Yılanın sicimleri yutarken oluşturduğu girdap bir kara deliğe dönüşür. Bu sicimleri önünde geçen her saniye, arkasında geçen yıllara eşit olur. Zalimler artık geri dönüşü olmayan kara deliğe düşerler.
Herkes işlediği cürüme göre ya cehenneme ya da cennete doğar. Zalimlerin yerine yeni halk geldiğinde, Allah bereket yağdırır, yeni fidanlar bitirir, ağaçlar yetiştirir, yeni geçim kaynakları çıkarır, yeni gelen halkı üstün kılar.
Barış döneminde yahudi şeytanlar, sahtekâr şahıstan müminlere ihanet etmesini isterler. O sahtekâr da, müminlere duyduğu kinden dolayı hemen ihanet eder.
Derken bu sahtekâr zorbanın saltanatını kurtlar kemirmeye başlar. O da mevkisini korumak için firavunlaşır. Ona tabi olanlar da o zalimi putlaştırırlar.
Kemale ermiş aydın bir zat, o zalimi uyarmak için elçiler gönderir. Zalim şahıs ve kuyruğu gerçeği anlatan elçilerle alay ederler. Onlar ki, o elçileri yalanladıkları için azabı hak ederler ve kendi ettiklerinin karşılığını bulurlar.
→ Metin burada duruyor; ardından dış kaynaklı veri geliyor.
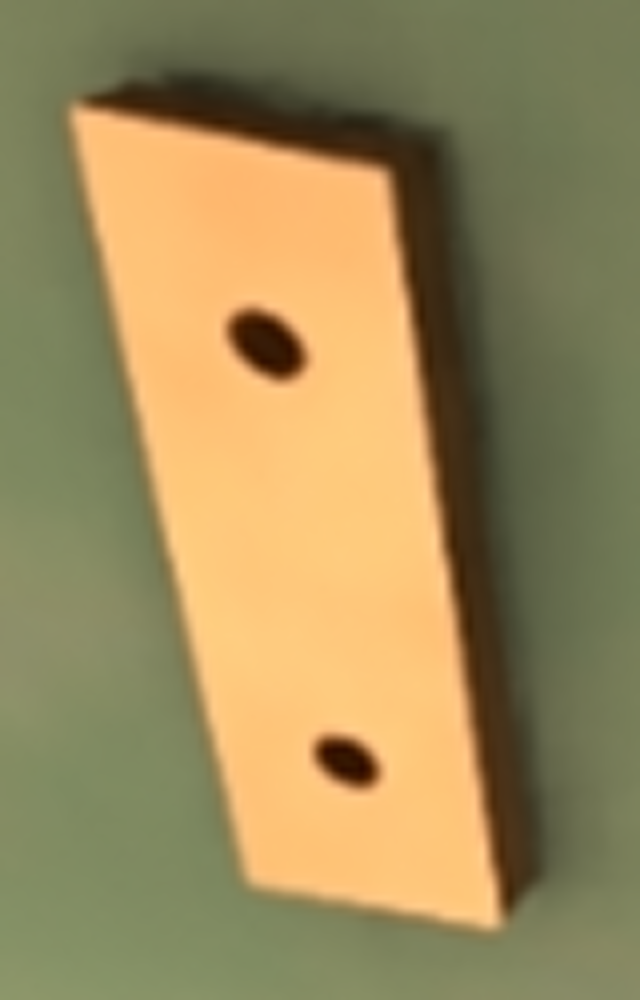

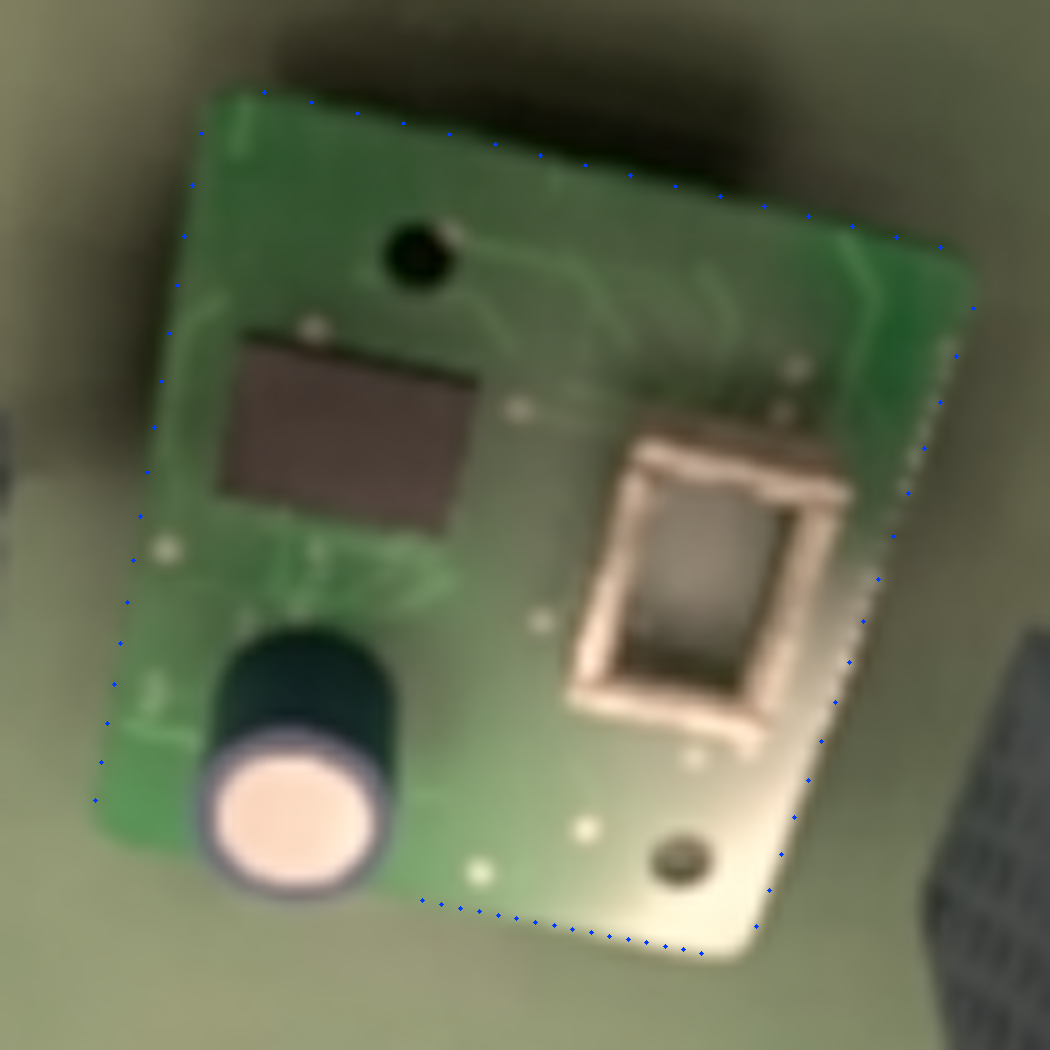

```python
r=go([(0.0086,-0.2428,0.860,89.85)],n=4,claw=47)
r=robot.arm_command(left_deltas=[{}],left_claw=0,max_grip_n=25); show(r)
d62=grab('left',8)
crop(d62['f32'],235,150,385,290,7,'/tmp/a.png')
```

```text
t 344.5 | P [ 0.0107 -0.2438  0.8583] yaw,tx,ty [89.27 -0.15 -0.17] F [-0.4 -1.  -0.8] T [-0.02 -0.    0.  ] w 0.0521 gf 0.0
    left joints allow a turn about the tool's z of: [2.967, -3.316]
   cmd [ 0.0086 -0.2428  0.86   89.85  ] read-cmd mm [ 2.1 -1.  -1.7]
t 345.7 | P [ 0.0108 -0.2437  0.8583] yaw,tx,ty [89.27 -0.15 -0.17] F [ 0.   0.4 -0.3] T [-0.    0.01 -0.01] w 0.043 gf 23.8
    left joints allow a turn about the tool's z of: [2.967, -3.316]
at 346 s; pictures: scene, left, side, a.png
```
Aydın zat halka:'Allah'a dua edin, yalnız Allah'tan yardım dileyin' diye tavsiyede bulunur. Müminler içinde bir grup o zalime boyun eğmezler. Kalplerinde hastalık olanlar ise hak yoldan dönerler...
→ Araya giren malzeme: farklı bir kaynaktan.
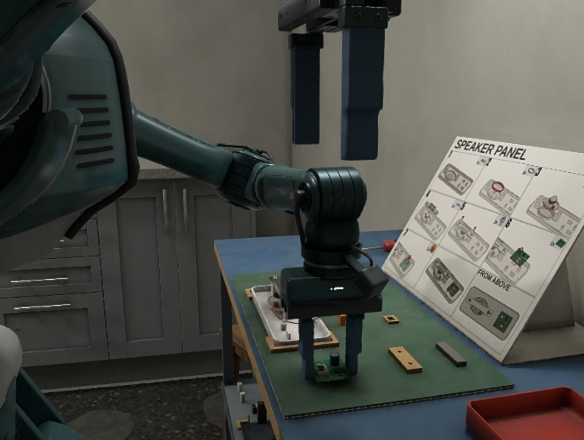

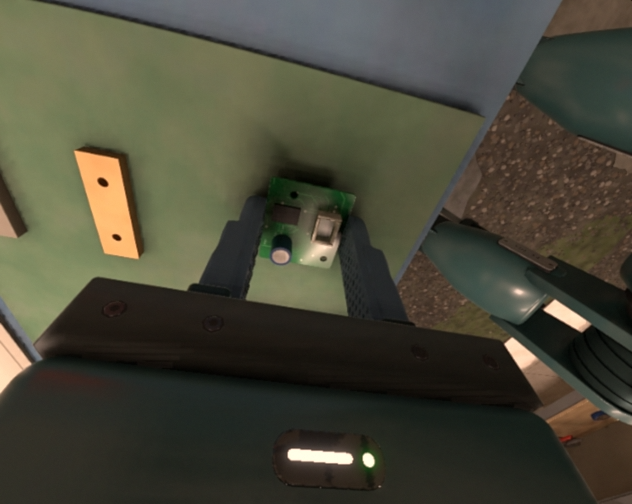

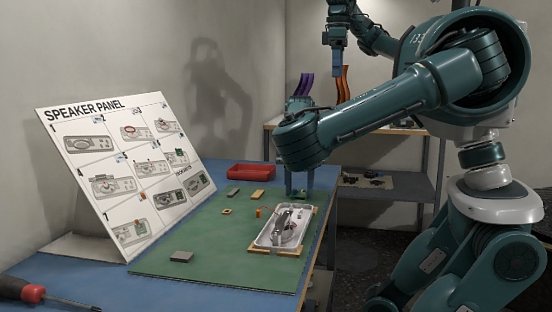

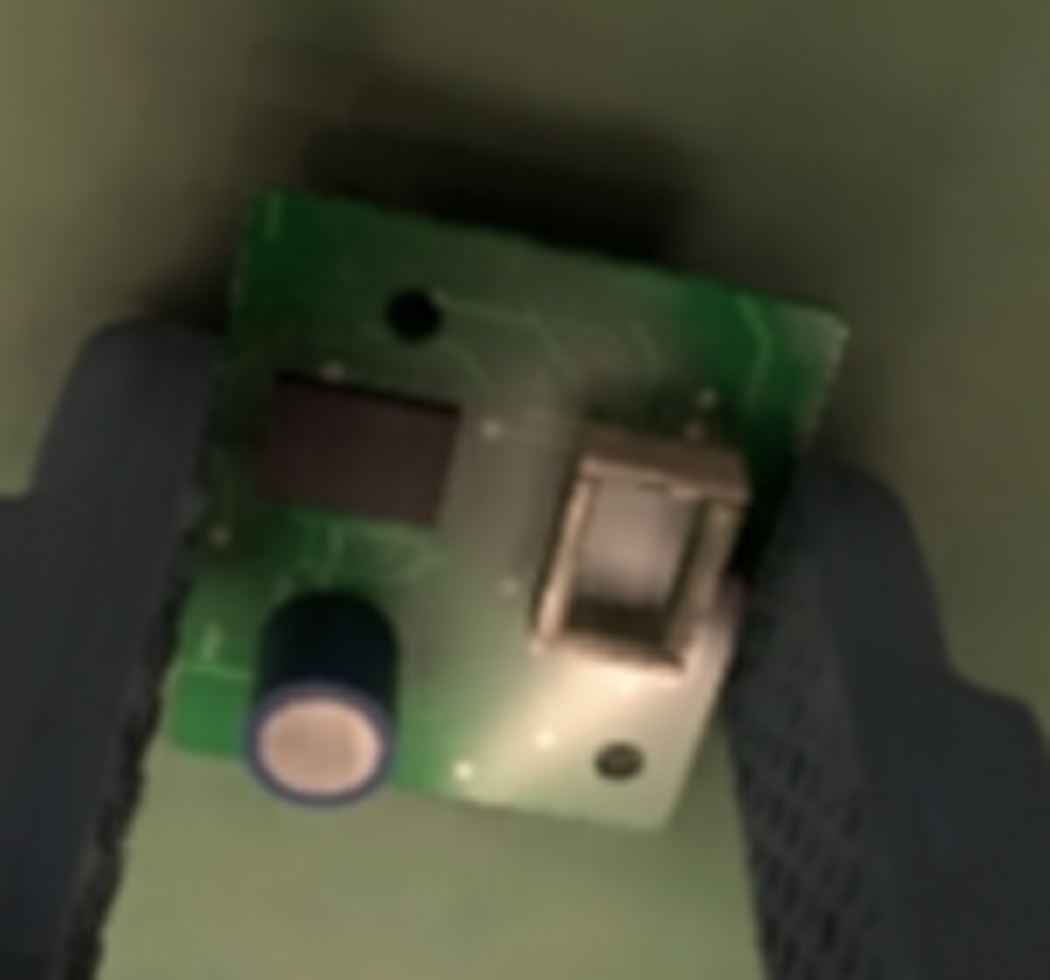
... ve elçilerin getirdiği haberleri inkar ediyoruz derler, iftiracı olurlar. Sahtekâr şahsın avanelerinden bir kısmı da kendi aralarında ihtilafa düşerler. Onlar kendi aralarında çekememezlik yüzünden ihtilafa düşerler, birbirlerinin kuyusunu kazarlar.
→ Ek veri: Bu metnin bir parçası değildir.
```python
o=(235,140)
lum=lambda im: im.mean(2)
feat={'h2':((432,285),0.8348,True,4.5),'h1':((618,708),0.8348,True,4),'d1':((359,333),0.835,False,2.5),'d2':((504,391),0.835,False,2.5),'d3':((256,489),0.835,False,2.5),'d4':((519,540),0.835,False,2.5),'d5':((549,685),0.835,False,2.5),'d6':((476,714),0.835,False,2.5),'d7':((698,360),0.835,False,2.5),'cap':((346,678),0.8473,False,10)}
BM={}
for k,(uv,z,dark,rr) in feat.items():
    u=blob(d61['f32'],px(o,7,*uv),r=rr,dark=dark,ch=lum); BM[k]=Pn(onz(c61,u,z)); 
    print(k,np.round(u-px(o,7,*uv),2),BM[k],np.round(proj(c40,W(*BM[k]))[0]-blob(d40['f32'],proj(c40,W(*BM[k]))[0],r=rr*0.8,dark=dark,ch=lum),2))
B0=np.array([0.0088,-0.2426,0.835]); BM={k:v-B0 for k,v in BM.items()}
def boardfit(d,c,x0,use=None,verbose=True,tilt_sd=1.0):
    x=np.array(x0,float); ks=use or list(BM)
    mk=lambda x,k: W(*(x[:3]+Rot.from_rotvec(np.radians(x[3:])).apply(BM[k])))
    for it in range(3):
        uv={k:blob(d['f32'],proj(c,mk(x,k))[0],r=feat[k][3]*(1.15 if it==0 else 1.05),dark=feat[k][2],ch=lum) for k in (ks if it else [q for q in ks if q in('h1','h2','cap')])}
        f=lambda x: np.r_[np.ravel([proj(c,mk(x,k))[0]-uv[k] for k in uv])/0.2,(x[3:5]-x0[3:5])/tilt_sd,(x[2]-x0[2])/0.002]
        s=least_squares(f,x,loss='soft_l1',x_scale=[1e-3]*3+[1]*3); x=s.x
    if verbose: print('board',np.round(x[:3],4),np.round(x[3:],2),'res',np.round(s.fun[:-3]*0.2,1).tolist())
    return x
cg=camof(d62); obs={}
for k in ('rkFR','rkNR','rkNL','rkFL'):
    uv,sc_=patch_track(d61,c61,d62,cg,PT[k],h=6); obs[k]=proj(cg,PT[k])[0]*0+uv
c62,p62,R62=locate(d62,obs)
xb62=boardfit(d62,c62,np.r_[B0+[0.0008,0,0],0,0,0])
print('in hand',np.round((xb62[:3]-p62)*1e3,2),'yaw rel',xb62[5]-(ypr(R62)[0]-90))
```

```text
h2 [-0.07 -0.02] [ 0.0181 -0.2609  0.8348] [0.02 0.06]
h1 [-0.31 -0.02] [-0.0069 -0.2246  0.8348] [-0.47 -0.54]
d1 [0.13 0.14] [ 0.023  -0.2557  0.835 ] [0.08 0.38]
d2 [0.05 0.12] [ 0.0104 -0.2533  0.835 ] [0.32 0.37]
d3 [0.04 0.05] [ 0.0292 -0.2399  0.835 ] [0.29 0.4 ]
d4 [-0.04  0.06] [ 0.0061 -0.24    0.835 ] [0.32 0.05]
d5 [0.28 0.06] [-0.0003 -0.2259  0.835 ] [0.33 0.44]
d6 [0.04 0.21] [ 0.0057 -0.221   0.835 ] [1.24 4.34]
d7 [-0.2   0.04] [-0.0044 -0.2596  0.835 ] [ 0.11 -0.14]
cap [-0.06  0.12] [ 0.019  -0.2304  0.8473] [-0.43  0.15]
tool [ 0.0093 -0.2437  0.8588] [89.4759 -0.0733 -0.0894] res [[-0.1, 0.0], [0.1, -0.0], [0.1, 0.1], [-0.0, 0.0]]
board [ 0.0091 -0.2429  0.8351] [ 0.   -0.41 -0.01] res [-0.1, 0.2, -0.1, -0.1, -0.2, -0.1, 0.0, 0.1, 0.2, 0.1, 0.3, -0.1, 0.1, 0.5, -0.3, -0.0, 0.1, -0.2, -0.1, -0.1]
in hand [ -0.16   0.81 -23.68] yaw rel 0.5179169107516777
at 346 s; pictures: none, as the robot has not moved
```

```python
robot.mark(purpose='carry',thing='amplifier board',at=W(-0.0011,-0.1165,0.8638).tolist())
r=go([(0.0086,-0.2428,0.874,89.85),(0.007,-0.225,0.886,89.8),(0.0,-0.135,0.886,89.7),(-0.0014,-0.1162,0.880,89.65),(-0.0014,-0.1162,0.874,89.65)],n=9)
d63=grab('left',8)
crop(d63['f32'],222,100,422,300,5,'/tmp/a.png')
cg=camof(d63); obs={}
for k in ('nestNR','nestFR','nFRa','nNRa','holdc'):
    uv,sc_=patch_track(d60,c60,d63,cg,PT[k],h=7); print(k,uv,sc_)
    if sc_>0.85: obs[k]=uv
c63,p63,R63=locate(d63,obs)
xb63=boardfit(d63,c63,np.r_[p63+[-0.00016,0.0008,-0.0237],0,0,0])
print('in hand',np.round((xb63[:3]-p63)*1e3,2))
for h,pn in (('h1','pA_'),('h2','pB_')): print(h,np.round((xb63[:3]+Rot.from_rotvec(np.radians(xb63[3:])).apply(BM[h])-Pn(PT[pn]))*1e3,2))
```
Mümin grupların bir kısmı da yine çekememezlik yüzünden ayrılığa düşerler. Aydın zat 'Rabbimize döneceğiz' diyerek müminlere sabrı tavsiye eder. Zira Allah sabredenlerle beraberdir. Sahtekâr şeytan, aydın zat için;'bu bir üst akıl tarafından öğretilmiş bir meczuptur' der.
Merdan;'Rabbimiz! Sen firavun ve onun ileri gelen adamlarına bu fani hayatta muazzam bir haşmet ve onca servet bahşettin, onların mallarını ve mülklerini yok et, kalplerine de darlık ve sıkıntı ver. Belki onlar can yakıcı azabı görmedikçe imana gelmezler' diye yakarır.